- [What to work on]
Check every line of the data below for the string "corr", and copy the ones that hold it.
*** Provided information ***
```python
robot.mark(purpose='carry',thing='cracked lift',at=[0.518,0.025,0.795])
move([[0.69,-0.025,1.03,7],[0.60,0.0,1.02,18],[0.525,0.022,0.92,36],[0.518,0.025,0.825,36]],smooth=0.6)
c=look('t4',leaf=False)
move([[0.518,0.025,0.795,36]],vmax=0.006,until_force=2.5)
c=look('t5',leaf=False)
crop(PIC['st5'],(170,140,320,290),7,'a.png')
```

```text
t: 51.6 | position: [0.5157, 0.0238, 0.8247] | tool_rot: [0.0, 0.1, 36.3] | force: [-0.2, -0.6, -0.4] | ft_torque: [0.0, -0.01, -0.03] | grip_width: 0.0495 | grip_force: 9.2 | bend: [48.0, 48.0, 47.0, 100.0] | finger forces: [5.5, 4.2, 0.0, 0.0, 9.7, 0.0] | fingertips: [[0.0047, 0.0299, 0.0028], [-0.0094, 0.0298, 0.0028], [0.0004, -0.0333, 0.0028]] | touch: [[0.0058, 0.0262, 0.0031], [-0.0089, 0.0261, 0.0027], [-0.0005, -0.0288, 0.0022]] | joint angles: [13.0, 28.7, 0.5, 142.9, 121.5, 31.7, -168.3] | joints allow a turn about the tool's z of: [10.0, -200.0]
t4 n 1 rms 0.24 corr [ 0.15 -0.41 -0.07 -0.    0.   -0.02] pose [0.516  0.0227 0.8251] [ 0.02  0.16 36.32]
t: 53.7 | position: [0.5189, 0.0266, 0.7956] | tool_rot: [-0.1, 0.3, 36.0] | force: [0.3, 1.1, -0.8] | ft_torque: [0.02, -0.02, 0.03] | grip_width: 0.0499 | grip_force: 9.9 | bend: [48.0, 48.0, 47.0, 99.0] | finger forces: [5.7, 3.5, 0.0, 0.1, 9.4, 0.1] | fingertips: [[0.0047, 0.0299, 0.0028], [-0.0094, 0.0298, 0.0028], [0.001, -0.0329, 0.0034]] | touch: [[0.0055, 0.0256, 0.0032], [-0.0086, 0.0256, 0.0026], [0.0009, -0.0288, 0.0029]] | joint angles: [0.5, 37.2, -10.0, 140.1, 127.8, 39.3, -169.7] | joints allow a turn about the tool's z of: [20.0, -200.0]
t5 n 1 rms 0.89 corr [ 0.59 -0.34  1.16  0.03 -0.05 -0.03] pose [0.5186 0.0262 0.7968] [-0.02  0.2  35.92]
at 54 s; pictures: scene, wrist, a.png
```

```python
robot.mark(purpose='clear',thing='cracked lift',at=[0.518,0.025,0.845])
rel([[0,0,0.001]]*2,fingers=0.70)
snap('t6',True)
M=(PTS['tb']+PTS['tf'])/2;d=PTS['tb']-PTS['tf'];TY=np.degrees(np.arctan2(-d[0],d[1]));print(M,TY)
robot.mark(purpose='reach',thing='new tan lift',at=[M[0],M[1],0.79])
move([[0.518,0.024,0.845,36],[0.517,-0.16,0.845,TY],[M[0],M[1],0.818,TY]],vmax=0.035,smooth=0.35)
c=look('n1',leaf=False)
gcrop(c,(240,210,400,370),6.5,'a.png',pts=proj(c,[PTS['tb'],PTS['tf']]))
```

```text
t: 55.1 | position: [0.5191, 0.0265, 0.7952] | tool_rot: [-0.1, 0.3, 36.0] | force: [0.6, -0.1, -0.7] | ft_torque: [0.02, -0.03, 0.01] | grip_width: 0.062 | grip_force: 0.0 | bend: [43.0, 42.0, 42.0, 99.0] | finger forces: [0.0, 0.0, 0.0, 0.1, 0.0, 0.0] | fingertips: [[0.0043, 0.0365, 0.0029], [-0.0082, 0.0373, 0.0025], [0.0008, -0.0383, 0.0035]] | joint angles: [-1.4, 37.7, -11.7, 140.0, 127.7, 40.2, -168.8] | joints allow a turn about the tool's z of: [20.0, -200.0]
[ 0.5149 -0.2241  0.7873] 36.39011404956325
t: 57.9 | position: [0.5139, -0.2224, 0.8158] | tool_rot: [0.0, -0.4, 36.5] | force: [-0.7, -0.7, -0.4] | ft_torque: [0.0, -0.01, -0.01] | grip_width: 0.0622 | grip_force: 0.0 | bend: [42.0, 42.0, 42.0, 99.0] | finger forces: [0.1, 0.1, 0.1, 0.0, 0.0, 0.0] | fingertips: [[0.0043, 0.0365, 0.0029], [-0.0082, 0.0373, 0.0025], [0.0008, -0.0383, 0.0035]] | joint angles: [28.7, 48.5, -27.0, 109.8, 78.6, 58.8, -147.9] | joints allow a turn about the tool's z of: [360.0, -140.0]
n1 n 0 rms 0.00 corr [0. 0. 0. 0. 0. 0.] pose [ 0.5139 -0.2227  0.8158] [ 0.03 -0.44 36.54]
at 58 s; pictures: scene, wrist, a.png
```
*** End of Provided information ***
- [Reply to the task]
t4 n 1 rms 0.24 corr [ 0.15 -0.41 -0.07 -0.    0.   -0.02] pose [0.516  0.0227 0.8251] [ 0.02  0.16 36.32]
t5 n 1 rms 0.89 corr [ 0.59 -0.34  1.16  0.03 -0.05 -0.03] pose [0.5186 0.0262 0.7968] [-0.02  0.2  35.92]
n1 n 0 rms 0.00 corr [0. 0. 0. 0. 0. 0.] pose [ 0.5139 -0.2227  0.8158] [ 0.03 -0.44 36.54]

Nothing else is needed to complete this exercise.